Von den Arbeitern im Weinberg

1Denn das Reich der Himmel ist gleich einem Hausherrn, der frühmorgens ausging, um Arbeiter in seinen Weinberg zu dingen. 2Nachdem er aber mit den Arbeitern um einen Denar den Tag übereingekommen war, sandte er sie in seinen Weinberg.

3Und als er um die dritte Stunde ausging, sah er andere auf dem Markte müßig stehen; 4und zu diesen sprach er: Gehet auch ihr hin in den Weinberg, und was irgend recht ist, werde ich euch geben. 5Sie aber gingen hin. Wiederum aber ging er aus um die sechste und neunte Stunde und tat desgleichen. 6Als er aber um die elfte Stunde ausging, fand er andere stehen und spricht zu ihnen: Was stehet ihr hier den ganzen Tag müßig? 7Sie sagen zu ihm: Weil niemand uns gedungen hat. Er spricht zu ihnen: Gehet auch ihr hin in den Weinberg, und was irgend recht ist, werdet ihr empfangen!

8Als es aber Abend geworden war, spricht der Herr des Weinbergs zu seinem Verwalter: Rufe die Arbeiter und zahle ihnen den Lohn, anfangend von den letzten bis zu den ersten. 9Und als die um die elfte Stunde Gedungenen kamen, empfingen sie je einen Denar. 10Als aber die ersten kamen, meinten sie, daß sie mehr empfangen würden; und auch sie empfingen je einen Denar. 11Als sie aber den empfingen, murrten sie wider den Hausherrn und sprachen: 12Diese letzten haben eine Stunde gearbeitet, und du hast sie uns gleich gemacht, die wir die Last des Tages und die Hitze getragen haben.

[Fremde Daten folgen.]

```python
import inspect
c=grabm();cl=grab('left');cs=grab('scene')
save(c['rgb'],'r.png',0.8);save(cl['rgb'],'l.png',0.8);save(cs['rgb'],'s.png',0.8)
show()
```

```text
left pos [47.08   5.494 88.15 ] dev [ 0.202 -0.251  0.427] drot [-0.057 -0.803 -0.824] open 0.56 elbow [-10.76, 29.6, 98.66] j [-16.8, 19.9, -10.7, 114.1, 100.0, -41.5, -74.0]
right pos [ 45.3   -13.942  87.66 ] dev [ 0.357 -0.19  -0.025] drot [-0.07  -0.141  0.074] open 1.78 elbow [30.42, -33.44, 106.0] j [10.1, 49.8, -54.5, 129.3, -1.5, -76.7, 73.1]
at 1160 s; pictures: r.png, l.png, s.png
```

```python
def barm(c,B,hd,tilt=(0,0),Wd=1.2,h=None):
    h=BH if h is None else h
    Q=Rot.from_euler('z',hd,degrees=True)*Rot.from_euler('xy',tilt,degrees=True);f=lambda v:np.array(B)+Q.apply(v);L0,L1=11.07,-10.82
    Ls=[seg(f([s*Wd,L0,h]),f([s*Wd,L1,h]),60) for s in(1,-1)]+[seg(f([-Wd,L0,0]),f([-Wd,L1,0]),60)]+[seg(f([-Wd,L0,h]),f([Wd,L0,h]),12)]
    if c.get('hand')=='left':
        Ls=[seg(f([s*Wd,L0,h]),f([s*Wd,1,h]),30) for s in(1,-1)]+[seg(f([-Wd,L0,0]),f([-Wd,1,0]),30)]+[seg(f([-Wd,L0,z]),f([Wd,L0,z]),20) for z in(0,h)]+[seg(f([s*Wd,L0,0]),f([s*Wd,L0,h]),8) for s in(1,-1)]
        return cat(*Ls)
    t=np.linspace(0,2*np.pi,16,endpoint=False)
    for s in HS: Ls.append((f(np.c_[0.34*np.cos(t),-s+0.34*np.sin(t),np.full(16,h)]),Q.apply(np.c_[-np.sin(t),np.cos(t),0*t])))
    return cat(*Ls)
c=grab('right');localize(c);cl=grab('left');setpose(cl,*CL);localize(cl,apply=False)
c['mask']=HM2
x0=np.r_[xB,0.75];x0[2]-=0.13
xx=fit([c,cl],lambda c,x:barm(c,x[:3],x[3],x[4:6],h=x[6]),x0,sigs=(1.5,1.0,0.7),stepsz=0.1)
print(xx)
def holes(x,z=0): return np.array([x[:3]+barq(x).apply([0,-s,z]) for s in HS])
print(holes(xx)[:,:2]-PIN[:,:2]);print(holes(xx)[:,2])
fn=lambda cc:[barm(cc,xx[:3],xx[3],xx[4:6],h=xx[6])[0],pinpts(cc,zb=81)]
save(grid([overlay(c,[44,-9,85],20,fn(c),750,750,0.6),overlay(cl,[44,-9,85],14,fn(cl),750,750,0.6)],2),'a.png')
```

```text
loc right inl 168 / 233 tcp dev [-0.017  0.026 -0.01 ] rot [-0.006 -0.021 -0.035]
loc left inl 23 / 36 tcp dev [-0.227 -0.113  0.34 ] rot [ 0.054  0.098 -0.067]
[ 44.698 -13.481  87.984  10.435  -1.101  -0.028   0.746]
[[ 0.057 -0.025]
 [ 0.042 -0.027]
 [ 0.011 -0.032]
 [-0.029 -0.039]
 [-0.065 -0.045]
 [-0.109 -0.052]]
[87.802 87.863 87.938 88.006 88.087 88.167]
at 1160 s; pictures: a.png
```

13Er aber antwortete und sprach zu einem von ihnen: Freund, ich tue dir nicht unrecht. Bist du nicht um einen Denar mit mir übereingekommen? 14Nimm das Deine und gehe hin. Ich will aber diesem letzten geben wie auch dir. 15Ist es mir nicht erlaubt, mit dem Meinigen zu tun, was ich will? Blickt dein Auge böse, weil ich gütig bin? (Röm. 9,16; Röm. 9,21)

16Also werden die Letzten Erste, und die Ersten Letzte sein; denn viele sind Berufene, wenige aber Auserwählte.

Die dritte Ankündigung von Jesu Leiden und Auferstehung

17Und als Jesus nach Jerusalem hinaufging, nahm er die zwölf Jünger auf dem Wege besonders zu sich und sprach zu ihnen: 18Siehe, wir gehen hinauf nach Jerusalem, und der Sohn des Menschen wird den Hohenpriestern und Schriftgelehrten überliefert werden, und sie werden ihn zum Tode verurteilen; (Matth. 16,21; Matth. 17,22-23; Joh. 2,13) 19und sie werden ihn den Nationen überliefern, um ihn zu verspotten und zu geißeln und zu kreuzigen; und am dritten Tage wird er auferstehen.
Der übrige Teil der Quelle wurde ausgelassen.